Traders go through exhaustive lengths to keep away from margin calls in forex. Therefore, understanding how margin call materializes is crucial for successful trading.
To gain an understanding of how a margin call works in forex, it is important to be aware of the connected concepts of margin and leverage. Margin and leverage are one of the same. Margin is the minimum requirement of funds needed to make a leveraged trade, while leverage gives traders bigger exposure to markets without having to fund the complete amount of the trade.
Always remember that trading with leverage contains risk and can likely produce huge profits as well as huge losses.
What Causes a Margin Call?
A margin call takes place when a trader no longer has any usable/free margin. In other words, the account requires additional funding. This happens when trading losses take away the usable margin under an acceptable level determined by the broker.
A margin call can potentially take place when traders commit a big amount of equity to the used margin, not leaving enough room to soak up losses.
When a margin call occurs, a trader is closed out of their trades. The trader no longer has sufficient funds in their account to absorb the losing positions and the broker is on the line for their losses, which is also bad for the broker. It is necessary to know that leverage trading in certain situations can cause the trader to owe the broker more than what has been originally deposited.

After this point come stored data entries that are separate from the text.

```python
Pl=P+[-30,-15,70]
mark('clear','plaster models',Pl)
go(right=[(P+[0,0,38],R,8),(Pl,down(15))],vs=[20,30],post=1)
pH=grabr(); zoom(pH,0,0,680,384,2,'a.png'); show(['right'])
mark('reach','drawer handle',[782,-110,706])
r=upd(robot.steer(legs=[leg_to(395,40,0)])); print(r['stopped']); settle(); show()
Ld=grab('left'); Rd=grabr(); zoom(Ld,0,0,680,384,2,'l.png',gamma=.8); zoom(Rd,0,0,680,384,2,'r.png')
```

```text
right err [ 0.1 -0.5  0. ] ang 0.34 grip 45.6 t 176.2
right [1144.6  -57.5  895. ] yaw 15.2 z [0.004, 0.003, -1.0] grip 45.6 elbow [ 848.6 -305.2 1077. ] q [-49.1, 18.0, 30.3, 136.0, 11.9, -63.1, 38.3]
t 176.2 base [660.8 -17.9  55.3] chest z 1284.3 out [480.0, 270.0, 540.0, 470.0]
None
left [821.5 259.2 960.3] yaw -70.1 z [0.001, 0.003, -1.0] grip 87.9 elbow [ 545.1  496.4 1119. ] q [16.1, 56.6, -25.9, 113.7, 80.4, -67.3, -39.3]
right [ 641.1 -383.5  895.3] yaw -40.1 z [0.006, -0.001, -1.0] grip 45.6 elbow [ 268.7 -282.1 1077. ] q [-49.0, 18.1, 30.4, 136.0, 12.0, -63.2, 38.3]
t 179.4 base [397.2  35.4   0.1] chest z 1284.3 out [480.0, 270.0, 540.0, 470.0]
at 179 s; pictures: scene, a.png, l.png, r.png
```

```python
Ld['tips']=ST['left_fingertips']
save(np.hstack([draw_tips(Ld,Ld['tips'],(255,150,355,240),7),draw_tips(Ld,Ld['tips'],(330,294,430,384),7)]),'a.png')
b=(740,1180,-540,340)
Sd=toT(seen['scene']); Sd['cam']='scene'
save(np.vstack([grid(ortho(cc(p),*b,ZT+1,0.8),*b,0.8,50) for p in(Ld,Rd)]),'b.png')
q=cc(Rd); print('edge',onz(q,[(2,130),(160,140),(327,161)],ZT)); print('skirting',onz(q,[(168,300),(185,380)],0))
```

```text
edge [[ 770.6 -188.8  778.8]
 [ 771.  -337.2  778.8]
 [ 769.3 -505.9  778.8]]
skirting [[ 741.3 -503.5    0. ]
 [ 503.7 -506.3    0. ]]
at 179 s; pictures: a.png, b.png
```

How to avoid a margin call?
Leverage is usually considered a double edge sword. Meaning that the more leverage a trader uses, the less margin a trader will have to soak up any losses. An over-leveraged trade can go against a trader which will result in the losses depleting their account.
When the available margin percentage drops to zero, a trader will receive a margin call. One way to avoid this would be to use protective stops to reduce potential losses from happening. Another would be for the trader to not over-lever their trading account and engage in effective risk management.